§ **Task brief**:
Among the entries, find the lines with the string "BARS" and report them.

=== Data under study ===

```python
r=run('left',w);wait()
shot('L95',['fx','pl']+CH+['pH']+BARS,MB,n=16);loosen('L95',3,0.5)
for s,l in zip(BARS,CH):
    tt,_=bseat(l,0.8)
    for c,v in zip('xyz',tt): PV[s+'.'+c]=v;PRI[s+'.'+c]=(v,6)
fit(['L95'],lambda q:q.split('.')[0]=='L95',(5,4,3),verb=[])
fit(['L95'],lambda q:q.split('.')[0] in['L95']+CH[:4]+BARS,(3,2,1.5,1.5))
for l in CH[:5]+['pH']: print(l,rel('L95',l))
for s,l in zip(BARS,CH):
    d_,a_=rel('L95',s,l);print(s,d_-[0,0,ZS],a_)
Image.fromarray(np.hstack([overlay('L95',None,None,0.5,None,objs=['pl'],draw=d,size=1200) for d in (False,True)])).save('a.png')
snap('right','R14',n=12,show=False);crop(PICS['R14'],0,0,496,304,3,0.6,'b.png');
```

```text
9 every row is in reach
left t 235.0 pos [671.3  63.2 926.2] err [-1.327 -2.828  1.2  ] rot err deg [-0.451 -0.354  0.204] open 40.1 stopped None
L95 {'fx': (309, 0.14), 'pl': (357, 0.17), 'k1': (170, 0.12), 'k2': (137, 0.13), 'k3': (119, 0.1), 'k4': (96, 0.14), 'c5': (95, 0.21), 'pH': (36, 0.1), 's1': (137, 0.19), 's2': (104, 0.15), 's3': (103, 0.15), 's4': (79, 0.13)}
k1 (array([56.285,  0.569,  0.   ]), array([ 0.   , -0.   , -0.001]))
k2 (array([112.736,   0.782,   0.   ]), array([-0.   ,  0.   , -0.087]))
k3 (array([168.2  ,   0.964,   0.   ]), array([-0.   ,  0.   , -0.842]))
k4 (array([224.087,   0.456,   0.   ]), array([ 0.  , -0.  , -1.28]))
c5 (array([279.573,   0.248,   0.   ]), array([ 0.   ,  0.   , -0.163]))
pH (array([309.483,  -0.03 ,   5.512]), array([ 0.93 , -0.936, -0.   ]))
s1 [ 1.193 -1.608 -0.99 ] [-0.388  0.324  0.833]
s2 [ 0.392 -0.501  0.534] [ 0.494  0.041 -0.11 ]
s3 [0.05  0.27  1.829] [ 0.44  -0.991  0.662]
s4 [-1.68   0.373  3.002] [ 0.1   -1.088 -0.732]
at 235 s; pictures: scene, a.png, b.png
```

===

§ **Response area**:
shot('L95',['fx','pl']+CH+['pH']+BARS,MB,n=16);loosen('L95',3,0.5)
for s,l in zip(BARS,CH):
fit(['L95'],lambda q:q.split('.')[0] in['L95']+CH[:4]+BARS,(3,2,1.5,1.5))
for s,l in zip(BARS,CH):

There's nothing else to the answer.